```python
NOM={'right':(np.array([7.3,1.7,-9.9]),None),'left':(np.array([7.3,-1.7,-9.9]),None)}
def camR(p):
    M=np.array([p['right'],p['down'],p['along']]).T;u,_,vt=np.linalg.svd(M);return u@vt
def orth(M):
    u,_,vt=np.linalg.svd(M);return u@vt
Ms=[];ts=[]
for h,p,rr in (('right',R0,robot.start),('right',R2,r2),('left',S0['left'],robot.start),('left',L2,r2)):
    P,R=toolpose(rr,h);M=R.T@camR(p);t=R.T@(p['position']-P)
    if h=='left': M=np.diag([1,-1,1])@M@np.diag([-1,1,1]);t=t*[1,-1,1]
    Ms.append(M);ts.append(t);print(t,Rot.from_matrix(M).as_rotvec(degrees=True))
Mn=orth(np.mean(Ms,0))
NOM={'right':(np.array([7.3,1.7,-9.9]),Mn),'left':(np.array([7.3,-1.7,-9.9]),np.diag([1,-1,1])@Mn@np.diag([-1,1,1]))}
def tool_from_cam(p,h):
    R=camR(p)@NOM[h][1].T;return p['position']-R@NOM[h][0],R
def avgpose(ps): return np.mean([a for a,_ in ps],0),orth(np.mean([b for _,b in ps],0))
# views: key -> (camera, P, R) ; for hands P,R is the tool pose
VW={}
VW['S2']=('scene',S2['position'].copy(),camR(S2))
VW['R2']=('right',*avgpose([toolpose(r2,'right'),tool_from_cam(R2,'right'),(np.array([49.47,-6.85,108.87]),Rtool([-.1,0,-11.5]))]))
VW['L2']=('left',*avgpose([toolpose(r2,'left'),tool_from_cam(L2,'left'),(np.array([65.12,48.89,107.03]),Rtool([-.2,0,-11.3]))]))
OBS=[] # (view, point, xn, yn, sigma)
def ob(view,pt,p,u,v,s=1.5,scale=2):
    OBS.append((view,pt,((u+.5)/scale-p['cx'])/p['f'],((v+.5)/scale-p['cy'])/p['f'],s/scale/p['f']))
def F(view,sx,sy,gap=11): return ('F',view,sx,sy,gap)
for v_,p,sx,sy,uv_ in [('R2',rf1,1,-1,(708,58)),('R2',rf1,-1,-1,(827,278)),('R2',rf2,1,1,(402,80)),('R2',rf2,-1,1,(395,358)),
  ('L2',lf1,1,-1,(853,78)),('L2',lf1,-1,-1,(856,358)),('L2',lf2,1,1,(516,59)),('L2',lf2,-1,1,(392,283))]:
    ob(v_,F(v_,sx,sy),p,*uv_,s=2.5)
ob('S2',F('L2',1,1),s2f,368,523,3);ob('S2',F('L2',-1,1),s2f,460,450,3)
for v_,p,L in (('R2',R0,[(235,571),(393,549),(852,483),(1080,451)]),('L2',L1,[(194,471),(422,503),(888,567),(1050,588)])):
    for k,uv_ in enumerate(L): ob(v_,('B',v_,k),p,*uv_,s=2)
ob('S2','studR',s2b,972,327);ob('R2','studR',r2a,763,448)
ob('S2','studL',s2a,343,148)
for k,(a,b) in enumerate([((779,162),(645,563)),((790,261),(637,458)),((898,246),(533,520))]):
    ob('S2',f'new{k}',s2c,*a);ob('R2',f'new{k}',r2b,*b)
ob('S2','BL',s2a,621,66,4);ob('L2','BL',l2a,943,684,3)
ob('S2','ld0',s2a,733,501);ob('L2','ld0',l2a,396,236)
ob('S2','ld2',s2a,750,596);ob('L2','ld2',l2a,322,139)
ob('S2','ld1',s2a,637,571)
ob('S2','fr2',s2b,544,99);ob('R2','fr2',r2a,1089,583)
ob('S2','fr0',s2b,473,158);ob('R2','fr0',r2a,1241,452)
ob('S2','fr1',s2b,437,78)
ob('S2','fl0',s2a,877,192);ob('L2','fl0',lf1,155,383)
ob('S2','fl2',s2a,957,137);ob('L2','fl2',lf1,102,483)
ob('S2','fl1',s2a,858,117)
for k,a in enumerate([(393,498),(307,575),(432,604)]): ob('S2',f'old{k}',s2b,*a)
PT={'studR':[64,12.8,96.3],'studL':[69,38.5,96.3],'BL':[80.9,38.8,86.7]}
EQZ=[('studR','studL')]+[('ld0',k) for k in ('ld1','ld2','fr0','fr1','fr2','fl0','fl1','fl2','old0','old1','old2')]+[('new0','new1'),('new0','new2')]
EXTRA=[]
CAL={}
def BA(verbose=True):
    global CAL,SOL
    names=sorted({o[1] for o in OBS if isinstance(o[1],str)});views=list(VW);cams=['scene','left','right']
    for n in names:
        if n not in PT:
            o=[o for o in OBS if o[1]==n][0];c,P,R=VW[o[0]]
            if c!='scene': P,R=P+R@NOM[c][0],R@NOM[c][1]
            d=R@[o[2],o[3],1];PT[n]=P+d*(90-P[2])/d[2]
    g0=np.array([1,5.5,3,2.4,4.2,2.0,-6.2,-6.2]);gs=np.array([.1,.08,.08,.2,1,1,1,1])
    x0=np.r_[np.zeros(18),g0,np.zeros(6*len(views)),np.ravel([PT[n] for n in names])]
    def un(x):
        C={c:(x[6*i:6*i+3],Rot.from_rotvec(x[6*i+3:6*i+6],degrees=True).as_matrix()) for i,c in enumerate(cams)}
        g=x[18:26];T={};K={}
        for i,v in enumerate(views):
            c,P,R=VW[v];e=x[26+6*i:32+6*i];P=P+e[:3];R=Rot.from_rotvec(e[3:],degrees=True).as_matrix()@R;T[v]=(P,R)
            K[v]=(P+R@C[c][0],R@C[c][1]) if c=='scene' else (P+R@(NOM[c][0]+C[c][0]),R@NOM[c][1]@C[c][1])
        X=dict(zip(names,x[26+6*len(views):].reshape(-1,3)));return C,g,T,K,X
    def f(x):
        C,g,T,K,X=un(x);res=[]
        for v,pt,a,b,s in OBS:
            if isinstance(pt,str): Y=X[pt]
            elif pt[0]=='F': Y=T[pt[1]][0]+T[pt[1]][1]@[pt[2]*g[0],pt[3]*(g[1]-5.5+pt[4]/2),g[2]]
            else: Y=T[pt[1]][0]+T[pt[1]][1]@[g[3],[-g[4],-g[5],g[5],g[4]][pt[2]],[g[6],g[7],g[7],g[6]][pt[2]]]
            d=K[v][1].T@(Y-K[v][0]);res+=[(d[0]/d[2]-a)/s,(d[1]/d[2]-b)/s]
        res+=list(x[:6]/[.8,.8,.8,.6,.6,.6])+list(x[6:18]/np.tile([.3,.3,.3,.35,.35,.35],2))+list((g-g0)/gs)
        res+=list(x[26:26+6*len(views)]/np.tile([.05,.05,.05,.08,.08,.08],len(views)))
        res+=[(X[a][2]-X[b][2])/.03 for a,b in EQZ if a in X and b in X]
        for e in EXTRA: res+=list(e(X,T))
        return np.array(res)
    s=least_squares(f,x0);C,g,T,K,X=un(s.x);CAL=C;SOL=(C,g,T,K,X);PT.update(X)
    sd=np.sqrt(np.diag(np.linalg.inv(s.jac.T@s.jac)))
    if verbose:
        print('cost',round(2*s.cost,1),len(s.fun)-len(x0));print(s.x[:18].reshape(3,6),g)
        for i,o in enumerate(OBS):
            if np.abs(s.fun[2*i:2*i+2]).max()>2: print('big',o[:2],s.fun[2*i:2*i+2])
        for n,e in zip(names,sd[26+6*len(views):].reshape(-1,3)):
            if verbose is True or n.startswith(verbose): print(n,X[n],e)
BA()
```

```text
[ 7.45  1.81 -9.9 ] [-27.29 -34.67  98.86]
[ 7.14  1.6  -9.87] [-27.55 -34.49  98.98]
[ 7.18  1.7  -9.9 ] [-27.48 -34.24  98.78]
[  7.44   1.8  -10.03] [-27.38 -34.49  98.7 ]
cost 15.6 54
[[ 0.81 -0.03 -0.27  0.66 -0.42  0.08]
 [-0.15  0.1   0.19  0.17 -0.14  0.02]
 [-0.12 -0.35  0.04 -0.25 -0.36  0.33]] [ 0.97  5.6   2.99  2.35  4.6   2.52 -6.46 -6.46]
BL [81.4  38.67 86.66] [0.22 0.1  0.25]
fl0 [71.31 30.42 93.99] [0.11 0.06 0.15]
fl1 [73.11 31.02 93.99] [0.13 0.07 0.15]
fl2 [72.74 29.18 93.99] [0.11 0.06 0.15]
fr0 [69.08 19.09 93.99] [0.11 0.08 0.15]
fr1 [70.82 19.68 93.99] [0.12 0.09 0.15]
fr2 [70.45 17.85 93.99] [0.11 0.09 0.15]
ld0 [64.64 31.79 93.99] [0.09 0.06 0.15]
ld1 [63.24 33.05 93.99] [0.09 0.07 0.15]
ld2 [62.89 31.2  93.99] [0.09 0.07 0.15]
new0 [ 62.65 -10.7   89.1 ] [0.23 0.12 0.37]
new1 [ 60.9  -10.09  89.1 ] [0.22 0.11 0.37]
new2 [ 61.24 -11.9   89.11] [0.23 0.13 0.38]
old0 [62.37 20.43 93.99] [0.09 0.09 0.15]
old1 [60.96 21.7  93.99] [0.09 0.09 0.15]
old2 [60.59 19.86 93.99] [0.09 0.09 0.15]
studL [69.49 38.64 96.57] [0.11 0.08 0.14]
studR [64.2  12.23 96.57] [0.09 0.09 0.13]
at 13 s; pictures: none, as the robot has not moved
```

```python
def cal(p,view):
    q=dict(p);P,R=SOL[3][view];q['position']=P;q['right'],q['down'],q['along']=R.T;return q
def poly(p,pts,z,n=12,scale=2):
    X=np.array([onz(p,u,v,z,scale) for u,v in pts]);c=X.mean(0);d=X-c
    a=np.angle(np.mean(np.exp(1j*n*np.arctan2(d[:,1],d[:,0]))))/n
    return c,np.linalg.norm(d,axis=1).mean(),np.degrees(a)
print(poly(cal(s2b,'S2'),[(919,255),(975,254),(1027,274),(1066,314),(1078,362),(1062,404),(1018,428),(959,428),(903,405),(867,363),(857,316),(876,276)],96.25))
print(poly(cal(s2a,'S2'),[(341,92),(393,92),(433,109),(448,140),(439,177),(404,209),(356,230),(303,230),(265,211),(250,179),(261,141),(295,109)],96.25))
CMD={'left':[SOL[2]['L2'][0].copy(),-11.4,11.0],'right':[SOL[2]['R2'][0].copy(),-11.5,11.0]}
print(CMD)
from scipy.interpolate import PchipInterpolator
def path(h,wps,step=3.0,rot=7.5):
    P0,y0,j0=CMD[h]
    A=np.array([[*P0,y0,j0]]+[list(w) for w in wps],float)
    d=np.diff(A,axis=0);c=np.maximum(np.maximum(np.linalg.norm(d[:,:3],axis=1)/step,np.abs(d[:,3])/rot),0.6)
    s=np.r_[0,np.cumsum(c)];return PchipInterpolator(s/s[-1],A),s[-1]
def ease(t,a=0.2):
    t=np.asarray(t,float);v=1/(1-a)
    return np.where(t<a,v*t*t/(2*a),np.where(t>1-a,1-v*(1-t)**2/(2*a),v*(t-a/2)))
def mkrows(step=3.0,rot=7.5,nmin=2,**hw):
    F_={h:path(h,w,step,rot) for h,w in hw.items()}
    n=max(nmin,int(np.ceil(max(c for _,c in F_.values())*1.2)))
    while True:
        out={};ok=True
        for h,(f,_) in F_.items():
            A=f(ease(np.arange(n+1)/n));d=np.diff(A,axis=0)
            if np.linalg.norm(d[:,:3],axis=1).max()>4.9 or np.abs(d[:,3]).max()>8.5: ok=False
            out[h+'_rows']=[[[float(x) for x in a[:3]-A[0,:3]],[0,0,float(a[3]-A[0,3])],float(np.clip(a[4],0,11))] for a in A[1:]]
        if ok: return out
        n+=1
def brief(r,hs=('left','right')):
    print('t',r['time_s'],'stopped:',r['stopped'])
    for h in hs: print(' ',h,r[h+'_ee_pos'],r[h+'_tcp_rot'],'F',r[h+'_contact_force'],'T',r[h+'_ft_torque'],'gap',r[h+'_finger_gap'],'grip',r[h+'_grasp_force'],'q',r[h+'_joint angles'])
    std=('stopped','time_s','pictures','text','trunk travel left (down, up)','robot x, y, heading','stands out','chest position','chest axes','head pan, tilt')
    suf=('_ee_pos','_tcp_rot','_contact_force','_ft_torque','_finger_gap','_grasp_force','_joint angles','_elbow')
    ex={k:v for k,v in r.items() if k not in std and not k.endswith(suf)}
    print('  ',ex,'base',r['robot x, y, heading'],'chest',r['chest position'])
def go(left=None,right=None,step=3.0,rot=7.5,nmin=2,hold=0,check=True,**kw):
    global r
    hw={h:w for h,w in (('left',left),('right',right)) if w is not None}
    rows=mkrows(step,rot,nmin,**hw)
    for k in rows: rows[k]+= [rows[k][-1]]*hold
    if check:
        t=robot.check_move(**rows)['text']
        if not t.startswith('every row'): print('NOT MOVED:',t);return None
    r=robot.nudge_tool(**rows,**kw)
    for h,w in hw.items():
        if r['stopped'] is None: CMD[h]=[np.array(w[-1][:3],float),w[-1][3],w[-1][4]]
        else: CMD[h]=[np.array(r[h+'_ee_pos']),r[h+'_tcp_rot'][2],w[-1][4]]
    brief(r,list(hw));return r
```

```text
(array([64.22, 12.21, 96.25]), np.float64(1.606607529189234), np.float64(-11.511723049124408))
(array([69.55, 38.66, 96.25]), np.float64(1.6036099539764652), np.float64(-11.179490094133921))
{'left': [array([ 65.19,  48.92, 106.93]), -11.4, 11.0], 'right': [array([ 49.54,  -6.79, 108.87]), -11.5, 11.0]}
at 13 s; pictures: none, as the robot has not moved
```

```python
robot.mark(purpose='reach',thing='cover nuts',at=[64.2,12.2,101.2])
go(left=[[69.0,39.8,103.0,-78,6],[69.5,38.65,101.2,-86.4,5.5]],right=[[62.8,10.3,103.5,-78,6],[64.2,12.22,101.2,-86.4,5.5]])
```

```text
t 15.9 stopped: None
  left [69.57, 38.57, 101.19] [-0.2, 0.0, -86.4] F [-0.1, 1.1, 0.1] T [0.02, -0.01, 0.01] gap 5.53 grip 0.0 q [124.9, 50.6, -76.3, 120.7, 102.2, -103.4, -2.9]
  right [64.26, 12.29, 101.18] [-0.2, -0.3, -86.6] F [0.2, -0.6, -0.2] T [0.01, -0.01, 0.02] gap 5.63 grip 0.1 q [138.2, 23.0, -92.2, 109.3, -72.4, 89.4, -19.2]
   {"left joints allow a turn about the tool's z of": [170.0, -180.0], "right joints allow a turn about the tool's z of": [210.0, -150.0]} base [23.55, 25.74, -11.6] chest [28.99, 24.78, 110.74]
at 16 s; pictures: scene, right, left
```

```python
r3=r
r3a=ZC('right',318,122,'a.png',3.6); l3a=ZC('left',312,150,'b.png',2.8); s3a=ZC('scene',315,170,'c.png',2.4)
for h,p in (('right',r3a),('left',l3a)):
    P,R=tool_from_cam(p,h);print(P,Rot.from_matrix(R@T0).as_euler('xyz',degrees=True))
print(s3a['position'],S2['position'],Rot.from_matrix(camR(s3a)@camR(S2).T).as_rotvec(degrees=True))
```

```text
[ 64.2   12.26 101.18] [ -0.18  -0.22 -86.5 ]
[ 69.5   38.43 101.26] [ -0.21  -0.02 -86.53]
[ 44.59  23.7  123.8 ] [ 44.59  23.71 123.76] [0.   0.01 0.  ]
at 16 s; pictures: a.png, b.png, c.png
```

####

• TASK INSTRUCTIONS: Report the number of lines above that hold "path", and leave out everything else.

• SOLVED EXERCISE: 2